Avila Beltran has been in custody since 2007 and is currently incarcerated in Nayarit where she was being held on separate charges of money laundering. She was transferred to the Pacific coast state last year after it was discovered prison officials were allowing her to get botox treatment while at Mexico City's Santa Martha Acatitla women's lockup. The warden and head doctor were immediately fired over their preferential treatment of La Reina Del Pacifico.

NUEVO LEON- The Mexican Navy is quickly backpedalling from claims that they had the son of fugitive billionaire Sinaloa cartel head Joaquin 'El Chapo' Guzman in custody after arresting 23 year old Felix Beltran Leon in suburban Guadalajara on Thursday.

Guzman, who was paraded before cameras after his arrest, is a used car salesman and his wife, mother and lawyer provided the media voting credentials, a driver's licence and childhood photos of him as proof.

After it was learned Mexican troops had arrested the wrong man, Mexican officials blamed the DEA for providing them with faulty intelligence while the DEA denies the charges. Guzman was also on display before the media in front of a table with bundles of cash worth more than $130,000 and weapons- including grenades- reportedly seized by from his residence.
Ms. Pacheco showed The Associated Press what she said were her husband’s voting credential and driver’s license. The man arrested bears only slight resemblance to a photograph of Mr. Guzman’s son recently issued by the U.S. Treasury Department.
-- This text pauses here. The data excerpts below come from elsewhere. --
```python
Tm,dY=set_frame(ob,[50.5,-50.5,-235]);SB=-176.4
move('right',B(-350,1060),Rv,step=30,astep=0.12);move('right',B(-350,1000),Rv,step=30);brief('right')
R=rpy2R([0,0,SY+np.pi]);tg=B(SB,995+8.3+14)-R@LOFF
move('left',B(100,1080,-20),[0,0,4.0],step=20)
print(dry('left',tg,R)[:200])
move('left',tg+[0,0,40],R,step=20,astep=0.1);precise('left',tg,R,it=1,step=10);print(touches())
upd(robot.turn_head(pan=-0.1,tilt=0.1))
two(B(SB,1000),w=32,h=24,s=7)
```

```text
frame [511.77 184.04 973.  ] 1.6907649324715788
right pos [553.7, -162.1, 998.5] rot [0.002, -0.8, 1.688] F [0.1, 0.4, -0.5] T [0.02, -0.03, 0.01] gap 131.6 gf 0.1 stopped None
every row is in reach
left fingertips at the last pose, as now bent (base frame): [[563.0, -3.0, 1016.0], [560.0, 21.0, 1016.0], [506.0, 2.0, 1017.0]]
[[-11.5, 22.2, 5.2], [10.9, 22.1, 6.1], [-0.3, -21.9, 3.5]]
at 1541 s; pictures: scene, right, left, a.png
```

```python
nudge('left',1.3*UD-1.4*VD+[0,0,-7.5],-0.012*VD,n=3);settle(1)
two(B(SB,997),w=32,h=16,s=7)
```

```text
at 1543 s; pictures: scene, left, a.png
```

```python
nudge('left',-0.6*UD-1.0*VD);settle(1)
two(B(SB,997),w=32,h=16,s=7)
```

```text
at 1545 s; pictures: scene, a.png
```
There is total confusion,” said Mr. Beltran Leon’s lawyer Veronica Guerrero,“... which is having a serious effect on their personal and family situation.”

Ms. Pacheco said the couple and their 1-year-old were sleeping in their home in Zapopan, a suburb of the western city of Guadalajara, when marines kicked in the door and arrested her husband and his half-brother, 19-year-old Kevin Daniel Beltran Rios.

Authorities identified Beltran Rios as an alleged member of the Sinaloa Cartel.

The men were found with a grenade launcher and four grenades, two assault rifles, two pistols and $135,000 in cash, the navy said. Pacheco said there were no drugs or guns, but the family did have the cash because of a recent home sale.

Another lawyer, Heriberto Rangel Mendez, said the government planted the weapons.

Ms. Pacheco said her husband works at Autos Pacheco, a used car dealership that gunmen attacked in May, killing one man. The target was a customer looking at cars, not the business, Ms. Pacheco said, though media reports said the dealership owner was killed.

“We’ve never had any links to drug traffickers,” Ms. Pacheco said. “He’s not the person they say he is.”
The blunder could prove costly to Calderon's PAN party in the upcoming Mexican elections. Under Mexico's constitution, the presidency is limited to one 6-year term, so Calderon can't run for re-election. Recent polls show PRI candidate Enrique Pena Nieto extending his lead over PRI candidate Josefina Vazquez Mota and the PRD's Andres Manuel Obrador.